My follow-up consultation with my RE yesterday was packed full of good information and even a surprise. So first the surprise: we have one frozen blast left over from my last cycle! Sure I’m ignoring the fact that it’s been a month since my egg retrieval and fresh transfer and no one mentioned to me until yesterday that I have a frostie. Seriously, why did the nurse not call me with that update?! Anyway, I’m going to ignore that slip up and focus on the fact that I have a surprise bonus embryo that I wasn’t counting on. Of course it’s not tested and it’s an early blast graded “BC,” which isn’t the prettiest embryo but still has a 90% chance of surviving the thaw. I asked if BC embryos still make babies and my RE said, “yes”. In fact, just for fun, he looked back to my cycle 4 years ago – the one that resulted in the birth of my daughter – and we discovered that she was also an early blast graded BC. Maybe my crappy looking embryos fair better than my high quality ones. Okay, I’m grasping at straws here. I was 36 back then and I’m 40 now, so the chance that this little BC is healthy is lower. But still – it’s a chance.
My RE recommended using what we have and doing a frozen embryo transfer (FET). Using what we have includes a little frozen PGS “abnormal” girl too. Yes, you heard that right. My RE is recommending that I transfer a PGS abnormal embryo. But first a few points to clarify. We did not do Next Generation Sequencing (NGS) so the results are either normal or abnormal – all mosaics are labeled as abnormal. Knowing what I know now, I would have tested using NGS so that the results would have specified whether the embryo was mosaic and the percentage of mosaicism. But I digress. In any event, I have a lot of respect for my RE (and his knowledge base) because he isn’t quick to dismiss all abnormal embryos. He took a close look at the details of the results and saw that this particular “abnormal” embryo only has a tiny segment of duplication on the short arm of chromosome 17. He said that a small percentage of the population may be walking around with similar minor abnormalities and no one knows it because we never tested for that sort of thing before. This particular partial duplication will not lead to the birth of a child with an abnormality. Maybe my embryo will even have a superpower. Okay, that’s probably not true but I’d like to think so. The embryo may not implant or might be an early miscarriage (no different than what happens with so many pregnancies both IVF and unassisted) or the embryo could develop into a healthy baby. Both of these embryos are long shots simply due to my age-related quality issues, but it’s a chance. So the plan is to transfer both for my upcoming FET.
Going into this consultation I was prepared for the FET recommendation. I was also prepared to call it quits afterward if the FET fails. Over these last several weeks I’ve come to a place where I’m at peace with not having another child. I never thought I’d say that. And I’ll write specifically about how I shifted to that mindset in a later post. For now though, my RE convinced me to try one more egg retrieval and fresh transfer if this FET ends in another negative beta. My husband and daughter are both strongly rooting for another child, and my husband was also hoping to do one more fresh transfer.

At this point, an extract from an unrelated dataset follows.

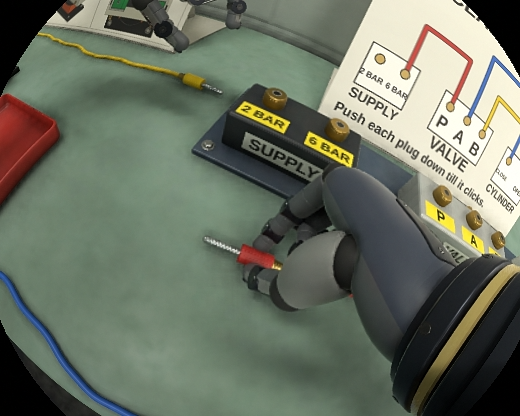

My RE told me about some studies that followed women over the course of up to 12 (gasp) complete IVF egg retrieval and transfer cycles. The studies found that the chance for success increased over the course of 3 cycles, but plateaued after that. Meaning that after 3 complete cycles, the results don’t often change much. It should be noted that multiple FETs with eggs collected during the same retrieval only count once – that is, you can do several FETs and that doesn’t count against the 3 cycle benchmark. Of course there are exceptions to this rule, but when weighing the pros and cons of when I want to stop, I’m not going to keep doing this forever in the hopes of breaking the odds. Taking all of my cycles together and the particulars of my results, my RE said that if it were he and his wife, he would do one more IVF and fresh transfer after the FET. He said if we do that and still it fails, then I can feel confident that I didn’t leave anything on the table. No looking back and wondering. No regrets.
I like the sound of that. It makes sense. I think with the “break” of doing a FET first – since there’s so much less prep work for a FET – I can muster up the strength for one more IVF cycle. I don’t want to look back one day and wonder, “what if”. This plan seems like it will satisfactorily exhaust our options with my eggs. And if the journey ends there, I’m okay with that.
On a side note, I want to mention that I mustered up the courage to ask the scary question I had been avoiding. The “does repeated rounds of IVF cause cancer” question. My RE gave me a confident “no” and explained that the hormones used for this are naturally occurring in the body so the body knows how to process them. It doesn’t cause cancer. When I asked specifically about estrogen-sensitive cancers, he explained that again the answer is that IVF will not cause them. Prolonged estrogen can cause estrogen-sensitive cancers to grow (get bigger) but will not cause them. But he specified that it really does have to be prolonged exposure – the short bursts we use for IVF isn’t considered prolonged even when we do it multiple times. So I’m putting that fear to bed and thankfully moving on.